目前,关于“钱荒”已有若干主流观点。第一种观点从直接原因出发,认为我国金融市场发生“钱荒”主要来自于银行业务本身过度扩张使资金放出量过多、流转速度过快,而2013年6月美联储推出量化宽松政策消息的刺激、年中时点银行理财产品遭遇净赎回以及7月初补缴约8000亿元准备金等多种“时点”因素促成了这次事件。2013年1至11月新增人民币贷款占银行新增可用人民币存款比例高达89%,为近年新高。尤其在2013年6月上旬,商业银行新增发放以短期票据为主的1万亿元巨额贷款成为这次“钱荒”危机的导火索。这种观点指出了“钱荒”发生的一些直接因素,但未能揭示其深层原因。
第二种观点从贷款主要构成出发,认为中国“钱荒”和地方债务融资平台的债务关系最大,很多地方政府因面临债务危机大量发行理财产品借新账还旧账,牵累了银行。事实上虽然地方债的确吸收了大量流动性,但该观点仅为一种推测,缺乏有力数据支持。根据周小川行长“两会”发言,“地方政府融资平台融资10万亿多,另外审计署公布银行直接贷款给地方政府5万亿多”,总数尚不足20万亿,仅占超过百万亿货币存量的小部分。2013年12月30日,国家审计署发布了《全国政府性债务审计结果》。截至2012年底,简单加总的政府负债率(债务总额/GDP)为53.51%,低于国际通常使用的60%负债率控制标准参考值。且根据或有债务偿还概率计算,政府债务率(债务总额/政府综合财力)为113.41%,处于国际货币基金组织(IMF)确定的债务率控制参考值范围内(90%-150%);简单加总计算的债务率为153.89%,也仅略高于IMF参考值上限。虽然以上结果或存在数据低估,但仍可表明我国政府负债指标总体基本安全,发生系统性危机的风险暂时较小。即使有些地方依靠理财产品以新还旧来应对债务危机,但其规模和影响尚难以造成“钱荒”。

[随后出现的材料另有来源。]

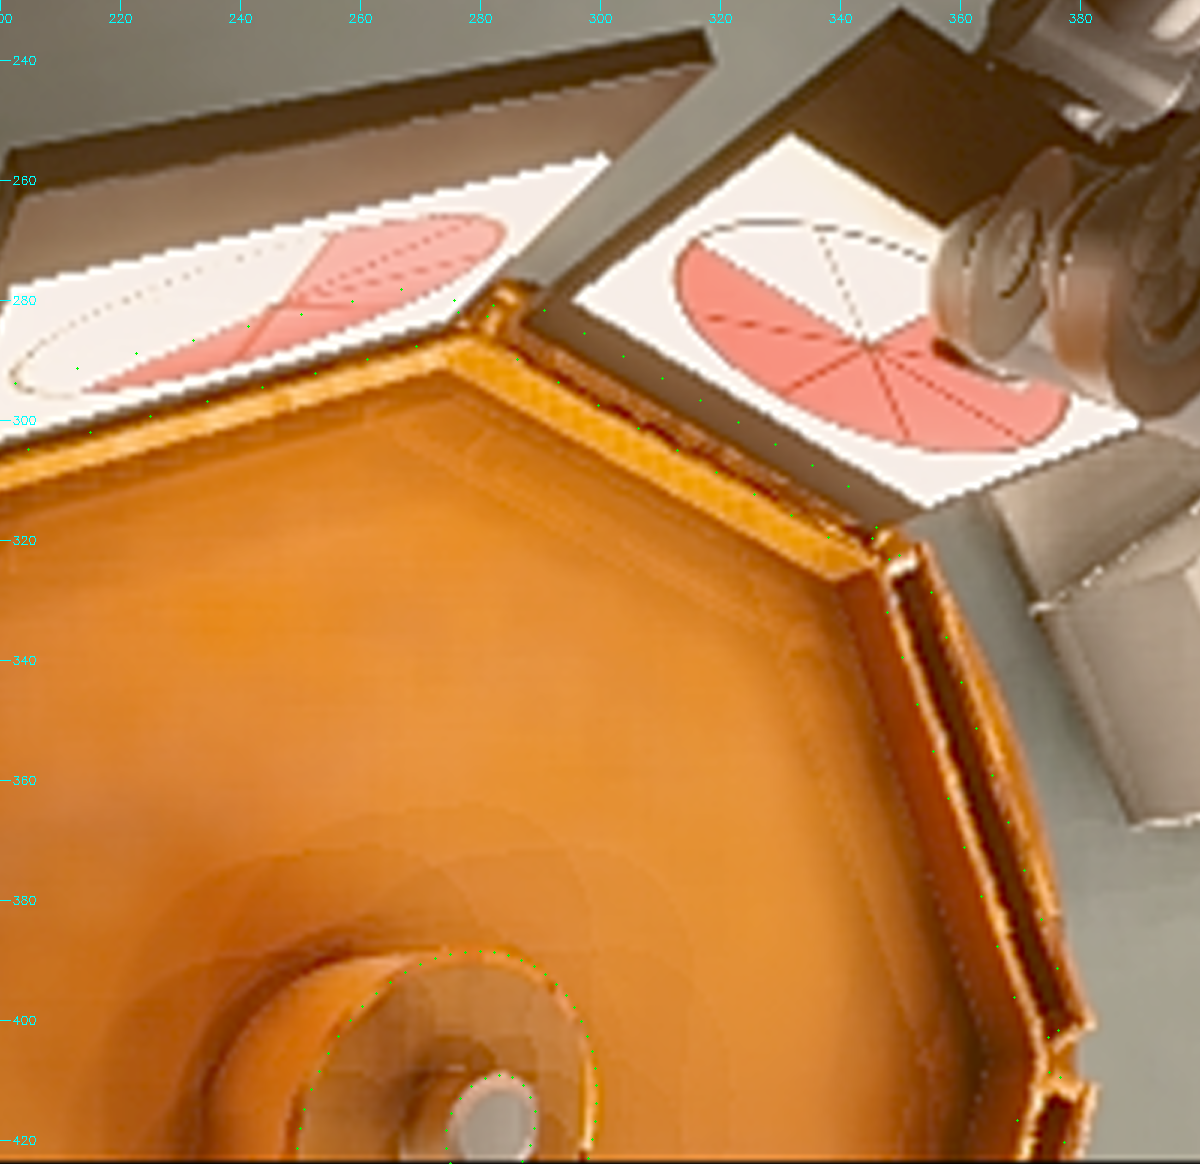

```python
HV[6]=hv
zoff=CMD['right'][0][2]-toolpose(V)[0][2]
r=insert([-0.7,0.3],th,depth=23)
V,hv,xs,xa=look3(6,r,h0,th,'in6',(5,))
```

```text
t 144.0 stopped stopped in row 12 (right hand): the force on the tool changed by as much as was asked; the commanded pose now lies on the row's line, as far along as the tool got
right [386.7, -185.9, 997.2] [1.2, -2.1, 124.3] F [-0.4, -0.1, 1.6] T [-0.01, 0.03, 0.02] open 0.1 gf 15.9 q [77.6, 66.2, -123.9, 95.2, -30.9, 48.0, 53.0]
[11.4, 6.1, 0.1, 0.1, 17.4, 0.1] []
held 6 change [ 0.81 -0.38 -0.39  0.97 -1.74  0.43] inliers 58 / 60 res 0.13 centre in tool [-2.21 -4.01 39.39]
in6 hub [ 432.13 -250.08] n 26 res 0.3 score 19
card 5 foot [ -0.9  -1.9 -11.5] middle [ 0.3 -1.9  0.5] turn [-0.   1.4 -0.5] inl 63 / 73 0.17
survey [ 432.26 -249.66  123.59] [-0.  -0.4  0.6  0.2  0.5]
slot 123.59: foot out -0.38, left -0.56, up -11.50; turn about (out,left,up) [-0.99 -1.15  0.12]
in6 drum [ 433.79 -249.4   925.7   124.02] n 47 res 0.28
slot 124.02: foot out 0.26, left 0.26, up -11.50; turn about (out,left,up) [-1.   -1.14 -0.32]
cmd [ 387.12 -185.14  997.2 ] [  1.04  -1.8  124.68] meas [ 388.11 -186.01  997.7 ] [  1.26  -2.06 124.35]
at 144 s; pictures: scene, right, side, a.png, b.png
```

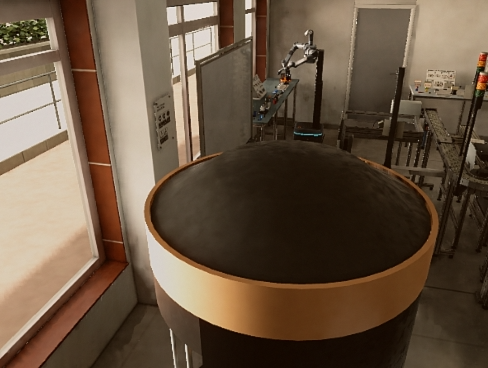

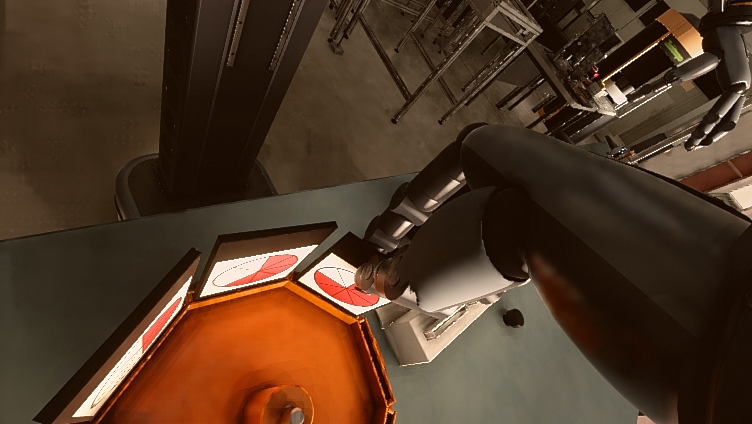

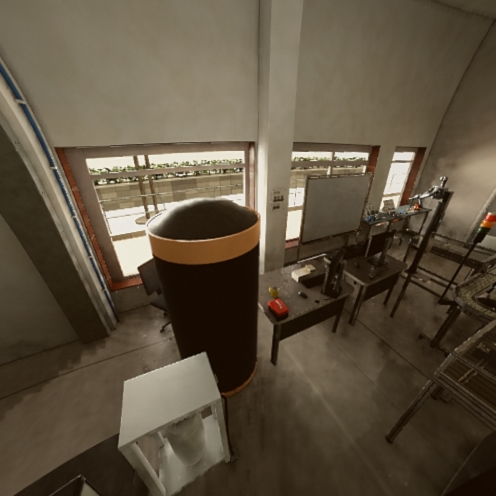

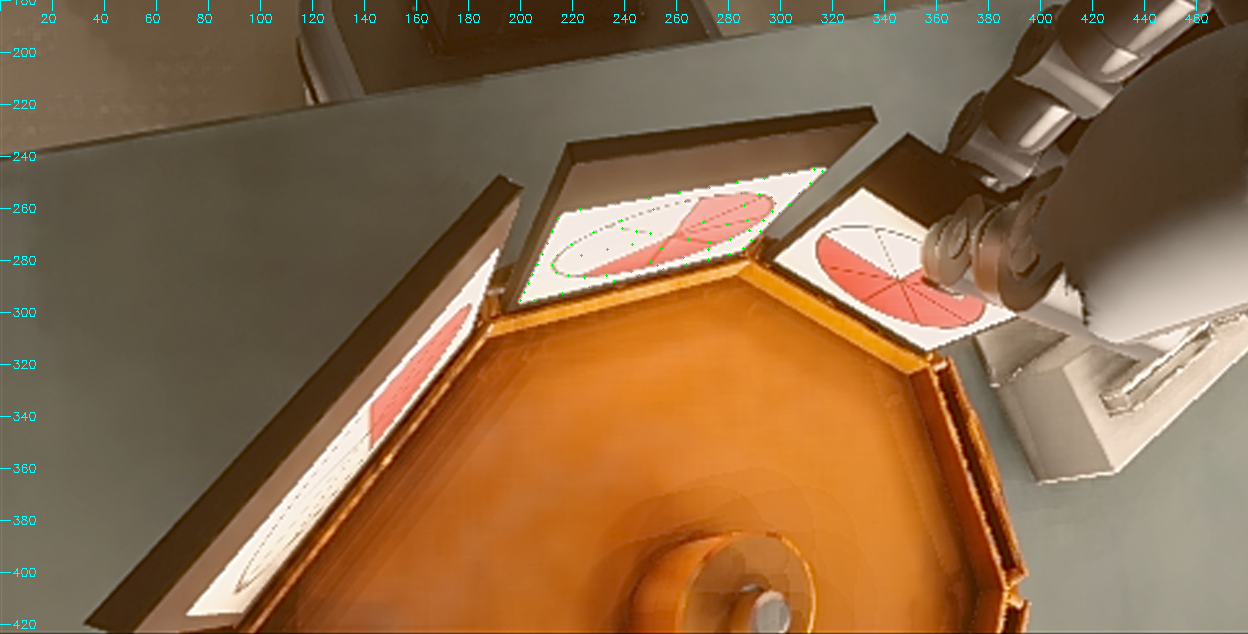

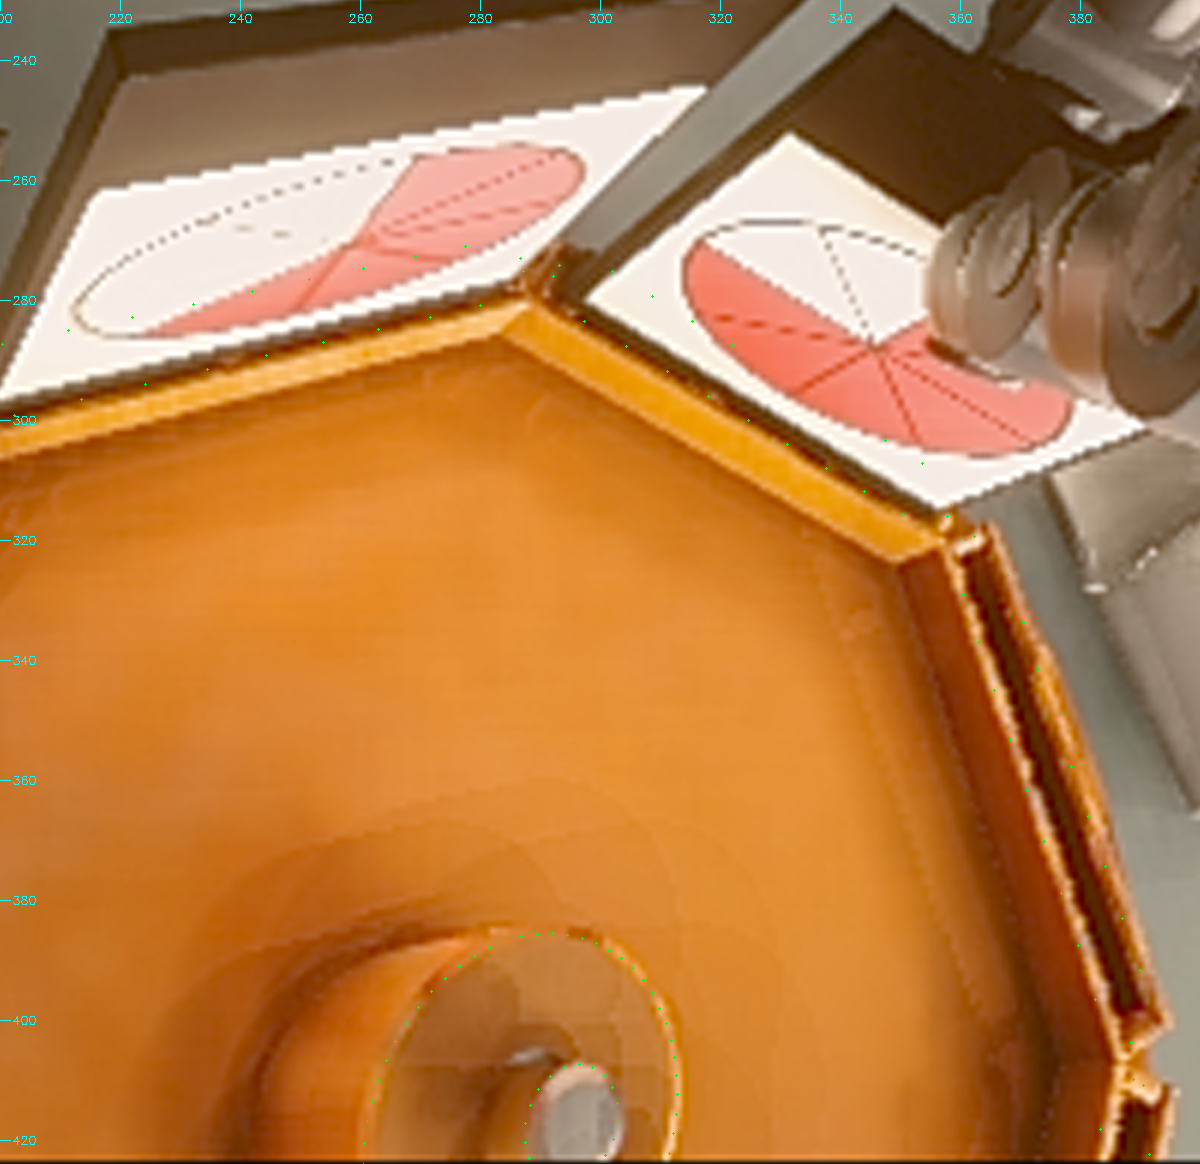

第三种观点从贷款的去向看,近年来我国政府大规模投资计划透过银行和“影子银行”系统加以实施的结果使大量货币流向了充满泡沫和产能过剩的领域,呆、坏账较多,资金短期难以回笼,导致银根吃紧。银行业普遍存在借短贷长、期限错配是造成“钱荒”的技术性原因。这种观点指出了我国信贷资金流向上的重大问题,揭示了我国流动性存在的“结构性”问题,但并未能清楚、全面地解释“钱荒”。
第四种观点认为“钱荒”主要和境外“热钱”流入速度放缓以及因对美联储缩减量化宽松政策的预期增加推动“热钱”逃离有关。该观点从国际背景出发揭示了开放经济下“热钱”对我国市场流动性的冲击。客观上这种冲击确实存在,但考虑到“热钱”所涉及货币量仅占我国市场流动性总体的较小部分且非持续性,其作用是否为造成我国流动性持续吃紧甚至“钱荒”危机主因值得怀疑。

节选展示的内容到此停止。